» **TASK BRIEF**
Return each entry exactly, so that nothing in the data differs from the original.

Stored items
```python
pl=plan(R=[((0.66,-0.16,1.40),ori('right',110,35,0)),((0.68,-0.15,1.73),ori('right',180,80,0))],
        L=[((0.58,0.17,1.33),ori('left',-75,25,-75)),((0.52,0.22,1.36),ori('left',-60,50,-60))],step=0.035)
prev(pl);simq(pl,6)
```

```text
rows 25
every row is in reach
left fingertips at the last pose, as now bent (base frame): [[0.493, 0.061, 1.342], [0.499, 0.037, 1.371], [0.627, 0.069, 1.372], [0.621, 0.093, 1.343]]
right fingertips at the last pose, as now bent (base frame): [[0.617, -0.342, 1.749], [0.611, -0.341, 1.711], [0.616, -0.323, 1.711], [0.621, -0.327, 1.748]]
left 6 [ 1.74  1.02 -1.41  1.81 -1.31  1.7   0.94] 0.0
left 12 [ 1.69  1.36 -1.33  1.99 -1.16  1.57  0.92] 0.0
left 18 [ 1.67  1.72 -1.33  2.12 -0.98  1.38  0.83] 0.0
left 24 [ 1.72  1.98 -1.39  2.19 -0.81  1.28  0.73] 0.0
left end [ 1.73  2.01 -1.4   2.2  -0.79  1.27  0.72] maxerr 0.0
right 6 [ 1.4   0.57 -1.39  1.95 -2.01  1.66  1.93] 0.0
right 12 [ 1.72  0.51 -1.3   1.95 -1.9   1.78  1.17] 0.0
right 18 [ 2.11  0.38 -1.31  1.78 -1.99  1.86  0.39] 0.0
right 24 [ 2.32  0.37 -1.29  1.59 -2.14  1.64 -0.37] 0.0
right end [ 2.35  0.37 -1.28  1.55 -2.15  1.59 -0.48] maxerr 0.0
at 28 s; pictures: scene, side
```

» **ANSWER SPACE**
```python
pl=plan(R=[((0.66,-0.16,1.40),ori('right',110,35,0)),((0.68,-0.15,1.73),ori('right',180,80,0))],
        L=[((0.58,0.17,1.33),ori('left',-75,25,-75)),((0.52,0.22,1.36),ori('left',-60,50,-60))],step=0.035)
prev(pl);simq(pl,6)
```

```text
rows 25
every row is in reach
left fingertips at the last pose, as now bent (base frame): [[0.493, 0.061, 1.342], [0.499, 0.037, 1.371], [0.627, 0.069, 1.372], [0.621, 0.093, 1.343]]
right fingertips at the last pose, as now bent (base frame): [[0.617, -0.342, 1.749], [0.611, -0.341, 1.711], [0.616, -0.323, 1.711], [0.621, -0.327, 1.748]]
left 6 [ 1.74  1.02 -1.41  1.81 -1.31  1.7   0.94] 0.0
left 12 [ 1.69  1.36 -1.33  1.99 -1.16  1.57  0.92] 0.0
left 18 [ 1.67  1.72 -1.33  2.12 -0.98  1.38  0.83] 0.0
left 24 [ 1.72  1.98 -1.39  2.19 -0.81  1.28  0.73] 0.0
left end [ 1.73  2.01 -1.4   2.2  -0.79  1.27  0.72] maxerr 0.0
right 6 [ 1.4   0.57 -1.39  1.95 -2.01  1.66  1.93] 0.0
right 12 [ 1.72  0.51 -1.3   1.95 -1.9   1.78  1.17] 0.0
right 18 [ 2.11  0.38 -1.31  1.78 -1.99  1.86  0.39] 0.0
right 24 [ 2.32  0.37 -1.29  1.59 -2.14  1.64 -0.37] 0.0
right end [ 2.35  0.37 -1.28  1.55 -2.15  1.59 -0.48] maxerr 0.0
at 28 s; pictures: scene, side
```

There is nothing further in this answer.